The fungus among us – it’s not looking so good.

The world continues to discuss the challenges to addressing antimicrobial resistance. You have probably heard of MERS (methicillin-resistant Staphylococcus aureus), VRE (vancomycin-resistant enterococci), and MDR-TB (multi-drug resistant tuberculosis). What these commonly discussed pathogens have in common is that they are all bacteria or viruses. What you don’t commonly hear about are antimicrobial resistant fungal infections. But they exist, and may have the potential to be worse for humanity than the resistant bacteria or viruses.

Humans and fungi

For a little background on how animals, bacteria, viruses, and fungi are related, check out the figure below. You can see that bacteria are pretty far away from us (animals) on the tree of life. They are their own complete branch of the tree, and viruses, while not on this chart, can be found down where bacteria and archaea/eukaryota branches split. Now check out the eukaryota branch. You can see we (animals) are really quite close to fungi. We are literally right next to each other on the tree of life. What this means is that we (animals) are much more closely related biologically to fungi than we are to bacteria or viruses. This is a very important fact when it comes to anti-fungal medications.
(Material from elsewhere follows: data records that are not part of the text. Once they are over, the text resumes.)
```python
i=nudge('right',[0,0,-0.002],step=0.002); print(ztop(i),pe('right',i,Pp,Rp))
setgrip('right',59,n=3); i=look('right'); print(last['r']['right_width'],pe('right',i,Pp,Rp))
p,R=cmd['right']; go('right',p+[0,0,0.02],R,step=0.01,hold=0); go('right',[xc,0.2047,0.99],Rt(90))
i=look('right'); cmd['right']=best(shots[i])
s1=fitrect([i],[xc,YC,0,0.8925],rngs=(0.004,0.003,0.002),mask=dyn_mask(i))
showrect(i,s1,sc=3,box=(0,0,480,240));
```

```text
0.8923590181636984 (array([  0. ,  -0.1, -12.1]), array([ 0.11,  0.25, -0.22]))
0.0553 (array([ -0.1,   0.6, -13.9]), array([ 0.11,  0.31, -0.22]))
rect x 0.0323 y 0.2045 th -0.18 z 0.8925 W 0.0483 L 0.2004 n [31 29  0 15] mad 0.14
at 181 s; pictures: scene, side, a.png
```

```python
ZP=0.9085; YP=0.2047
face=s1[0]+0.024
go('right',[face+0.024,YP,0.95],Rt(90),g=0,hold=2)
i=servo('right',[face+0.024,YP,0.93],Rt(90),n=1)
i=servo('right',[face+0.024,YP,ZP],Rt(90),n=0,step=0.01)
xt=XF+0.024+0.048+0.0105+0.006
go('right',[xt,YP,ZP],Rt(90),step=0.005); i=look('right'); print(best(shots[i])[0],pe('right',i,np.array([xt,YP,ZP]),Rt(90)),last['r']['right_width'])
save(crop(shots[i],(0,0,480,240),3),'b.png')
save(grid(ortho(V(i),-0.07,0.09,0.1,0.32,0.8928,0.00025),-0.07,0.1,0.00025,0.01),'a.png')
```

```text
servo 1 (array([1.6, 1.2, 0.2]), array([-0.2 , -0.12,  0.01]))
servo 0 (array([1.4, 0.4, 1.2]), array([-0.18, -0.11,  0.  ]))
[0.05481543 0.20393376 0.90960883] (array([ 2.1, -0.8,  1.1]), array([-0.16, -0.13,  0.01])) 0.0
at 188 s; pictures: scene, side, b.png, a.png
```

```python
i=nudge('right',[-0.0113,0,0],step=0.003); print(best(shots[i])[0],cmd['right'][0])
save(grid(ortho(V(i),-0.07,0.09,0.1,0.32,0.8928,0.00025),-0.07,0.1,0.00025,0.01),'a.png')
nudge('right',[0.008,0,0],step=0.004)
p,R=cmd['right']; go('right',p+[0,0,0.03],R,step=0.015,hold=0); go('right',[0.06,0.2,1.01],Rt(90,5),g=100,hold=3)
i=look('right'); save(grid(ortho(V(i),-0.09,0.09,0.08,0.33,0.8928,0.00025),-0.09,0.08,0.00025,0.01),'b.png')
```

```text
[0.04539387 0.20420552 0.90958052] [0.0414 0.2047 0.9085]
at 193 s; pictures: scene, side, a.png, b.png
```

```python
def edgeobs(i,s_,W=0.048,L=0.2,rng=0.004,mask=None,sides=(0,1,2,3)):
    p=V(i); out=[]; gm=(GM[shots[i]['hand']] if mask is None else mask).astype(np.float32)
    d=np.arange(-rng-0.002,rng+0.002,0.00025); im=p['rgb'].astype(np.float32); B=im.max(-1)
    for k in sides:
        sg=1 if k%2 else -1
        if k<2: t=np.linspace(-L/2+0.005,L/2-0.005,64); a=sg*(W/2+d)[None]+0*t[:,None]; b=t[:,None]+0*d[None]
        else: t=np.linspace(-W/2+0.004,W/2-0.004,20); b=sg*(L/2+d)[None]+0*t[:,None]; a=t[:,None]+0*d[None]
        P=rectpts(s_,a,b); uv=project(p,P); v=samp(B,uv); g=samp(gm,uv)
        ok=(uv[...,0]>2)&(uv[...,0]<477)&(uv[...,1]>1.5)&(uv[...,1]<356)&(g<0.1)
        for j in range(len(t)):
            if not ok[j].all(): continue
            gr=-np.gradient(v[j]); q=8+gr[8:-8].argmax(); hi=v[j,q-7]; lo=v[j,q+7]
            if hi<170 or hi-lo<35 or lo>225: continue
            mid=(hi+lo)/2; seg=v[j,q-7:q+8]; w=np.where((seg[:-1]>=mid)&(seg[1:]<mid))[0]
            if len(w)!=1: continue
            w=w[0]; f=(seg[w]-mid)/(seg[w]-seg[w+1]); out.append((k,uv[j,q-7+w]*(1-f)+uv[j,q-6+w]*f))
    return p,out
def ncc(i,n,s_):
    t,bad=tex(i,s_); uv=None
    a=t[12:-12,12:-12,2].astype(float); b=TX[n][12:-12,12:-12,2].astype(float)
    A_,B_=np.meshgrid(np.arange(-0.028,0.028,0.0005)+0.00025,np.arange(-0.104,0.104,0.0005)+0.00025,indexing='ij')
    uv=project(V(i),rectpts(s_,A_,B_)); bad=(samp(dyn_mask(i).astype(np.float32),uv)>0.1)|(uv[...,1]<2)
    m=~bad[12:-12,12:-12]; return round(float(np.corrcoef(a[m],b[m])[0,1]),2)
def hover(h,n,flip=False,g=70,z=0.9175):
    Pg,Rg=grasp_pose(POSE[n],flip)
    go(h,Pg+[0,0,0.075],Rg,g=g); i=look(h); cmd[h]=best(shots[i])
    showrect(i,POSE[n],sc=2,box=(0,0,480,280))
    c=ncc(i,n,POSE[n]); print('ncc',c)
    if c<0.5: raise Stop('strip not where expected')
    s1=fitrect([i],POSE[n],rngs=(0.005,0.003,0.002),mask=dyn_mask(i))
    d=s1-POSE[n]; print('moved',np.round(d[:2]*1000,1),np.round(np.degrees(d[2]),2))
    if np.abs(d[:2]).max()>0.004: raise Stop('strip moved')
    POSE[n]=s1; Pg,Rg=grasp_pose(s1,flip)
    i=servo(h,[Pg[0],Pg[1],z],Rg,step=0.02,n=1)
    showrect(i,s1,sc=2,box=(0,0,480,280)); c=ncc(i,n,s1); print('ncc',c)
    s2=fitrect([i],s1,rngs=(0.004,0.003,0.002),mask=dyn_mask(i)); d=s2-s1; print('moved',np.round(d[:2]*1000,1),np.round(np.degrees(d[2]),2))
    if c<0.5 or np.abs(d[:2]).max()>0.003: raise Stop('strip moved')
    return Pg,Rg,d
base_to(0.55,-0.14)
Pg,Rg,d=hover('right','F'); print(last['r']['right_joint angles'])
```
Phylogenetic tree of life showing bacteria, archaea and eukaryota branches.

Phylogenetic tree of life showing bacteria, archaea and eukaryota branches.

Because bacteria and viruses are so drastically different biologically than humans, the ways the antimicrobial agents work to kill them tend not to cause serious damage to us. We are just too different biologically to suffer the same fate as the bacteria or viruses inside of us that we are trying to kill. The same cannot be said of fungi. Because we are so similar to fungi on a biological level, it is incredibly difficult to develop drugs that kill the fungi but don’t seriously harm us. So when those fungi become resistant to the drugs we do have, that can spell disaster.

The fungus among us

So who are getting fungal infections and which ones are becoming resistant to anti-fungal medications?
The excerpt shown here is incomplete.